After lunch, we took in the view from the rooftop terrace; Daniel read a book in the hammock and I had to admonish Cristobal to get off the wall overhanging the tile roof. Hugo took a cell phone call from his girlfriend, who’s only 15 to his 20 years. After confirming her driving schedule for starting radiation treatments in a couple of weeks (God bless you, Mary), we dropped Lupita and the boys home back across town and up the hill, making several detours around the street work done by local crews in Teotitlán’s usos y costumbres system of providing municipal services by volunteer duty rather than federal taxes.

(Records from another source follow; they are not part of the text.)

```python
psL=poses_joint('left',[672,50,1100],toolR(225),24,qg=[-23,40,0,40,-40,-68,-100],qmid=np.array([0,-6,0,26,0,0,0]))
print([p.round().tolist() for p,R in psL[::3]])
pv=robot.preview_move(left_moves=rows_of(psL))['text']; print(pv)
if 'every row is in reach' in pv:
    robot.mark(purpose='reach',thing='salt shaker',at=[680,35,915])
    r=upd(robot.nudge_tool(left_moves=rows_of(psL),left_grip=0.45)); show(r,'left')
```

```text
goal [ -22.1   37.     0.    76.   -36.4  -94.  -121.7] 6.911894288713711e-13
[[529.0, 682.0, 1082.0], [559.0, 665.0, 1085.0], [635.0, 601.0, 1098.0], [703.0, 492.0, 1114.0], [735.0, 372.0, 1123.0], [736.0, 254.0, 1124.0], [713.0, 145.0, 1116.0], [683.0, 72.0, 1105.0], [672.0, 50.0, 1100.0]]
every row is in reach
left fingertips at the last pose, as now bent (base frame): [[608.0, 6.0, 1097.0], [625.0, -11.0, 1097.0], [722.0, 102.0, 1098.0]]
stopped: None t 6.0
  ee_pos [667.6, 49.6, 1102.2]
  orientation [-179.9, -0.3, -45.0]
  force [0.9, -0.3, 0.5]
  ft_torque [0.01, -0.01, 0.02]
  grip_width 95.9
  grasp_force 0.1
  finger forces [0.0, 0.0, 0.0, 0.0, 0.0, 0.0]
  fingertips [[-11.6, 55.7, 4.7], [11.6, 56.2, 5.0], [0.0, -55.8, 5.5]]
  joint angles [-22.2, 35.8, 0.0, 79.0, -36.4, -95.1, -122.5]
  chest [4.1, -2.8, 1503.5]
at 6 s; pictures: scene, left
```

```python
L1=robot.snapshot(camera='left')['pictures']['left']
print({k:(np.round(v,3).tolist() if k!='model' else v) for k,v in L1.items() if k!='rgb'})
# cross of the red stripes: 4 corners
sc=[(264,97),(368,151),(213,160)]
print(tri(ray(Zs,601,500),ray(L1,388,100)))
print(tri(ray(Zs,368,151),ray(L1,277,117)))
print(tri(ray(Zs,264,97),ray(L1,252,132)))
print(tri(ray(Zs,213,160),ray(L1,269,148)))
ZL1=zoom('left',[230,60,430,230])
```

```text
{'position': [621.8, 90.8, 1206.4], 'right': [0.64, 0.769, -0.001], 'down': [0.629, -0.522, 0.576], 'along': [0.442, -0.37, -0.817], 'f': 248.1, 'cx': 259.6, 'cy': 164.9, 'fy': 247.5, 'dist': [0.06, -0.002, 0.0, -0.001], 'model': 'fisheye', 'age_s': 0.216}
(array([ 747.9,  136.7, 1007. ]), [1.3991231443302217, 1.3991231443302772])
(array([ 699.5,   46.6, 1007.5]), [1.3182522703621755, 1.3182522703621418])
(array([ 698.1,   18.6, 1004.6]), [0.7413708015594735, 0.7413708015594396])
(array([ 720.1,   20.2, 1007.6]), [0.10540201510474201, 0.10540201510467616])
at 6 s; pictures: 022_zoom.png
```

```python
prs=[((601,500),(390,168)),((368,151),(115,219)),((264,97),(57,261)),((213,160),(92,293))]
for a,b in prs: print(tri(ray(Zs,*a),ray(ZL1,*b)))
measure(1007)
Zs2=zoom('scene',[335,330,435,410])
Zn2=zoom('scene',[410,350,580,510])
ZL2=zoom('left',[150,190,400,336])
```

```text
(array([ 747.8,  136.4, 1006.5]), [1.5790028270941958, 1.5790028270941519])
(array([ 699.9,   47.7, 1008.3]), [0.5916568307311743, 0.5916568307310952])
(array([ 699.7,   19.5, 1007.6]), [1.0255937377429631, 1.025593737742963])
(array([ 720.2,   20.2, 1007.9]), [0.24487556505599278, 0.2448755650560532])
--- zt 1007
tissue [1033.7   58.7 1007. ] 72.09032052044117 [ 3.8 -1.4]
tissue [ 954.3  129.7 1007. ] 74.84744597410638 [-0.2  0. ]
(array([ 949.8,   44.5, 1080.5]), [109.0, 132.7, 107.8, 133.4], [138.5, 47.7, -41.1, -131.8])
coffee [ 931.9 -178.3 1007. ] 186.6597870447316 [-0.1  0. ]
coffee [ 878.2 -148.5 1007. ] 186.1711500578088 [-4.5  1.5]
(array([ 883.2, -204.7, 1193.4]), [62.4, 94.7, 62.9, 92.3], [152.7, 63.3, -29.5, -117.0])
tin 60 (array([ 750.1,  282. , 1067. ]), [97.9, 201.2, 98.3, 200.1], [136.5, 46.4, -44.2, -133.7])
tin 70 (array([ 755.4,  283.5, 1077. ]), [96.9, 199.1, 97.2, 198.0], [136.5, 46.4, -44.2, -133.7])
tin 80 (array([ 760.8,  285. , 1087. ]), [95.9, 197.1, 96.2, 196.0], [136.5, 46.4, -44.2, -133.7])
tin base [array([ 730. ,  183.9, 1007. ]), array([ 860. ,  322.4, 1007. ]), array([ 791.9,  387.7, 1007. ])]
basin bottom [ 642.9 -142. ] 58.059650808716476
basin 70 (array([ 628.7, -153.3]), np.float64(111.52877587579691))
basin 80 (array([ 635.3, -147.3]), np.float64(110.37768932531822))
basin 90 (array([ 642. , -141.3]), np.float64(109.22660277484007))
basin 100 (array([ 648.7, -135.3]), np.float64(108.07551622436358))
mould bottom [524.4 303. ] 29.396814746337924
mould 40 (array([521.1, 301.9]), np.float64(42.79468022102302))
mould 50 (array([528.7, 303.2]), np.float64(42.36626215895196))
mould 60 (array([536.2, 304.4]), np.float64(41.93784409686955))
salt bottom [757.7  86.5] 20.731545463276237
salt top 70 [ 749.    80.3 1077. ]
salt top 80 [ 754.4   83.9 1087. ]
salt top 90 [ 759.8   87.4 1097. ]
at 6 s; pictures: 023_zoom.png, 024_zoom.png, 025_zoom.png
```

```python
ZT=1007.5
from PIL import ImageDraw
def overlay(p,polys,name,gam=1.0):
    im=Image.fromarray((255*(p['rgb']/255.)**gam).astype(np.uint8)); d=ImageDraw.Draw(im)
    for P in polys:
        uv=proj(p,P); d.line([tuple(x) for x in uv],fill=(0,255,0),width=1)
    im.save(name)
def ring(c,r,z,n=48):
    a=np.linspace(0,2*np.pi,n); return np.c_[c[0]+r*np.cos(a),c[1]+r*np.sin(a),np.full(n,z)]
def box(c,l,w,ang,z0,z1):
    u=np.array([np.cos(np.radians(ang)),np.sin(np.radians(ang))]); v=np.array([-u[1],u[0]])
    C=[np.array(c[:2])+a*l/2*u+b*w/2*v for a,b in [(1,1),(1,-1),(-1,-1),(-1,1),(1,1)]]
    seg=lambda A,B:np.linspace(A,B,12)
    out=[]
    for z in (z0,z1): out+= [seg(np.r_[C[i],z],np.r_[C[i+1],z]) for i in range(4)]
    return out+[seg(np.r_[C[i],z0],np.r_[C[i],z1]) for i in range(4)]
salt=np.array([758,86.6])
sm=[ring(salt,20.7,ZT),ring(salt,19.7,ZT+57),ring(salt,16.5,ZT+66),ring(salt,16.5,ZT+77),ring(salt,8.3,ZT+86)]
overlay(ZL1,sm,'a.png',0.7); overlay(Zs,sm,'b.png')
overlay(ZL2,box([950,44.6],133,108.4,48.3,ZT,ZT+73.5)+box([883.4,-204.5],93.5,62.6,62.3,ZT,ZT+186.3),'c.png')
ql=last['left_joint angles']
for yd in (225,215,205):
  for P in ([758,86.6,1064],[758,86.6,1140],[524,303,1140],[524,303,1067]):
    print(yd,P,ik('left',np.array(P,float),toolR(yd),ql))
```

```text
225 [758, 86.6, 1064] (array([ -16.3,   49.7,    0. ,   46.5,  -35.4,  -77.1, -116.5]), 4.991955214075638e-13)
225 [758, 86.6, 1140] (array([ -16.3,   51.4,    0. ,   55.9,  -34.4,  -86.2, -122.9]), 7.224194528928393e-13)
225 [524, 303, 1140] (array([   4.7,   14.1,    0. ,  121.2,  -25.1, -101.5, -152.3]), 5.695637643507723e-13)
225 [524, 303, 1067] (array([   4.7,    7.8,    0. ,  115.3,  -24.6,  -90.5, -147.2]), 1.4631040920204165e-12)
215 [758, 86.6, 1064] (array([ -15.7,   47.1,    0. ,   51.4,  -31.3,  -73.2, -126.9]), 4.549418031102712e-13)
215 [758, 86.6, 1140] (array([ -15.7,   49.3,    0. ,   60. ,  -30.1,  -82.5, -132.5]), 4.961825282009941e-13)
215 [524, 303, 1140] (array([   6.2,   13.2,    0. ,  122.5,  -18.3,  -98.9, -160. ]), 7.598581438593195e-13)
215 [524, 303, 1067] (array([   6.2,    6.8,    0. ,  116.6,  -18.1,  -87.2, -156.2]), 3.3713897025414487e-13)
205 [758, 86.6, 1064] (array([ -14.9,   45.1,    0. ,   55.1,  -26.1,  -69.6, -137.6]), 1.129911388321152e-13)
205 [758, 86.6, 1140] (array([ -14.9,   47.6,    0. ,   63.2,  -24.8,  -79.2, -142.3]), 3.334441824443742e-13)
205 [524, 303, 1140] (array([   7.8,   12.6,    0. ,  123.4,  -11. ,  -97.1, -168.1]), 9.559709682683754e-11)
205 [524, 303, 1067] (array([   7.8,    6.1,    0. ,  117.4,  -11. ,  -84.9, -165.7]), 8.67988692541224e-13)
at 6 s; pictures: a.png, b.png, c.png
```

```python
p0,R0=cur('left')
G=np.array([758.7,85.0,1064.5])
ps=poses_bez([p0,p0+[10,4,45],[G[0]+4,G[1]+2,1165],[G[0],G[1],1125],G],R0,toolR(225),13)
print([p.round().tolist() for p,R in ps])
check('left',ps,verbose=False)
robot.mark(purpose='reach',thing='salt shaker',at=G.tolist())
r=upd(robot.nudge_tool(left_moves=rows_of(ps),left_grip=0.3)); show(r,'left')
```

Rather than drop me off to take a bus or taxi home, Mary offered to drive me back into the city, though we detoured back to her house in Huayapam to pick up her dog and take him for an afternoon ride. She dropped me off right at my gate, and it started to rain only after I was already inside. That was about 6:30, so it was more or less a 5-hour lunch date, transportation and all. Nothing’s exactly easy here. But I wouldn’t have it any other way. It so makes you appreciate the ordinary.